01/31/2011 04:46:00 PM EST
Does Your Career Take a Hit if You Work as a Contract or Part-Time Attorney?
Although firms often insist that flex-time and part-time does not mean less opportunity, it is only natural that people who are perceived as being less committed to the firm get tapped less often for important projects. Thus, women on these reduced time career tracks experience high barriers in building the relationships with senior associates and partners necessary to climb higher in the firm. Fortunately (or unfortunately), staff and contract attorneys are already maligned or ironically self-identify as "coders," people who do the mindless paper shuffle necessary in the discovery stages of a lawsuit. With already no hope of promotion into a full-time associate position, one supposes that staff and contract attorneys have less to lose in terms of missing opportunities. However, at the end of the day, to have firms market these dead-end positions as an attractive alternative choice is simply adding insult to injury. The legal profession was traditionally a respected occupation, one in which a certain prestige and status attached regardless of where you were employed. The fact that we now have a class of attorneys working in firms that often don't even respect them as adult members of society should be something the legal profession should be concerned or ashamed of:
As a contract attorney, I did not have to be told where I stood on the totem pole. All I had to do is look down, and see the ground beneath me. Yes, there were times I was talked to like a third grader. One time, our entire project team was put in timeout. Yes-just what you're thinking. Timeout: as in, when toddlers are told to go sit in a corner and be quiet. Our team was told to sit at our desks in silence. Because of the misdeeds of one or two attorneys who had no business being on that project, or any other for that matter, we were all punished as a group.[1]

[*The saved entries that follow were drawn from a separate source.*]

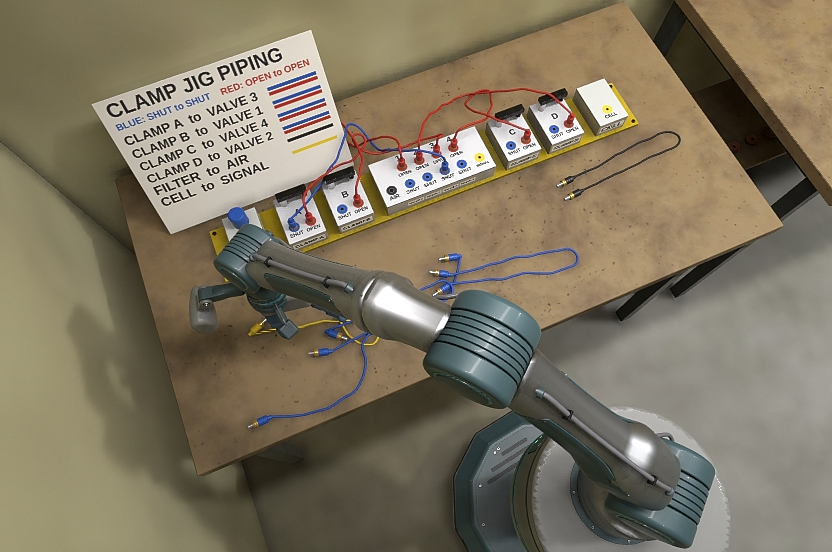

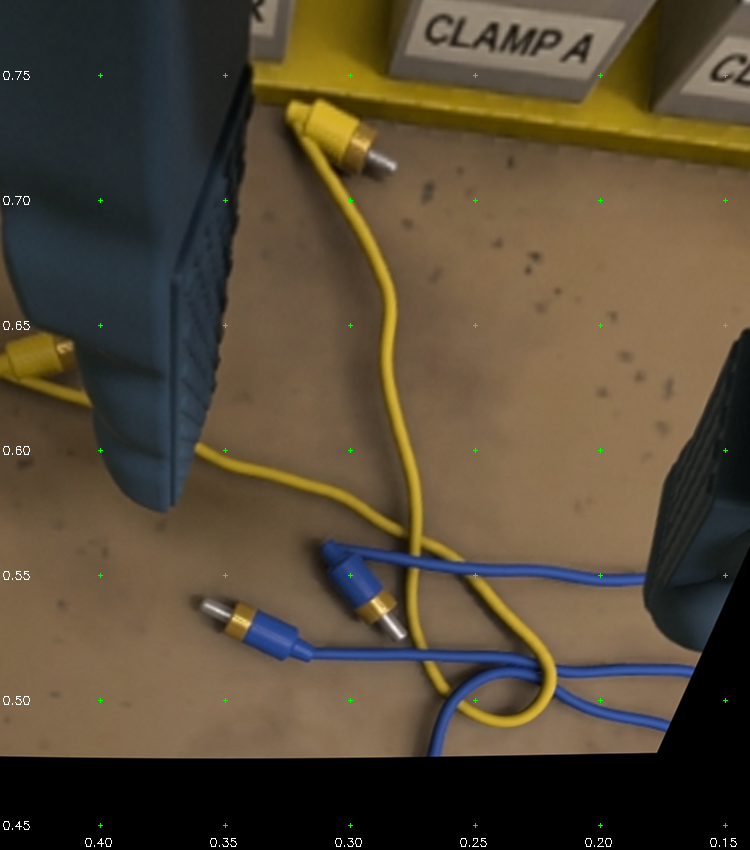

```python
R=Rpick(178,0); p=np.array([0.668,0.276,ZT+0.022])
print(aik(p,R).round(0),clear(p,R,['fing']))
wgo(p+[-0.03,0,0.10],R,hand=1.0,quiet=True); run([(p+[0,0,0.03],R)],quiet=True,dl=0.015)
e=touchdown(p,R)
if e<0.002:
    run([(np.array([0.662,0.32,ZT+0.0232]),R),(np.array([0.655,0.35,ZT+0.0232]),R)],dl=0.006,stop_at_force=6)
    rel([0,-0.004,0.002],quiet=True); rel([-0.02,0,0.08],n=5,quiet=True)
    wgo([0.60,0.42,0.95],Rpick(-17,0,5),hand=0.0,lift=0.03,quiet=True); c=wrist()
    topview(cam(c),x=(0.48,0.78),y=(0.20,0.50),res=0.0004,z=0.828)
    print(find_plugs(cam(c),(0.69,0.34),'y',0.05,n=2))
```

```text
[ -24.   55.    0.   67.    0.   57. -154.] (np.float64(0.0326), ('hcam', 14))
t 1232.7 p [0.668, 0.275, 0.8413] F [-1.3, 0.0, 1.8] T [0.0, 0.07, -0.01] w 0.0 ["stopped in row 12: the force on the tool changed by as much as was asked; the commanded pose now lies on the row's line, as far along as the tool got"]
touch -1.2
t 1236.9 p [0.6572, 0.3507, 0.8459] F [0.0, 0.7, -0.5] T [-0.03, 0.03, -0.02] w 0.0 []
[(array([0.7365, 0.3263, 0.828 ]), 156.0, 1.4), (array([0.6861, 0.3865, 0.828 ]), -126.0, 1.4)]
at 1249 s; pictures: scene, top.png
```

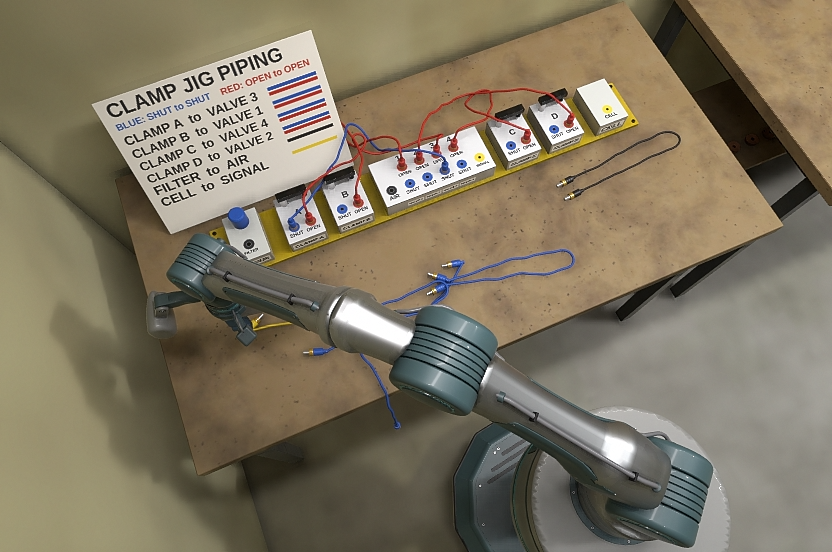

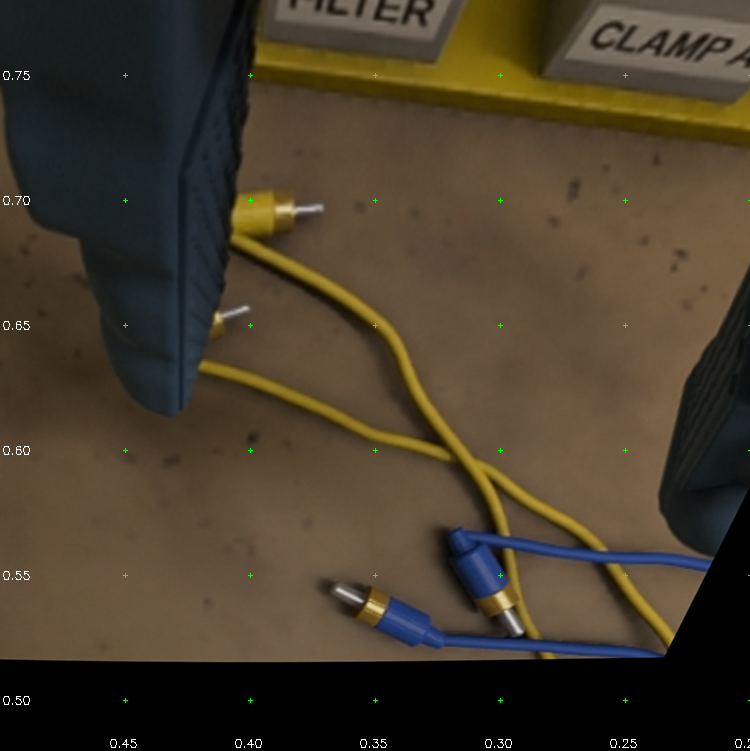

How exactly does this square with the idea of contract attorney life as a more relaxed and fulfilling career track?
[1] Gabe Acevedo, Biglaw's Status Issue, Above the Law, Mar. 4, 2010, http://abovethelaw.com/2010/03/biglaws-status-issue.

Building a Better Legal Profession (BBLP) is an organization based at Stanford Law School. BBLP is a national grassroots movement that seeks market-based workplace reforms in large private law firms. For more information, visit BBLP's Web site at www.betterlegalprofession.org.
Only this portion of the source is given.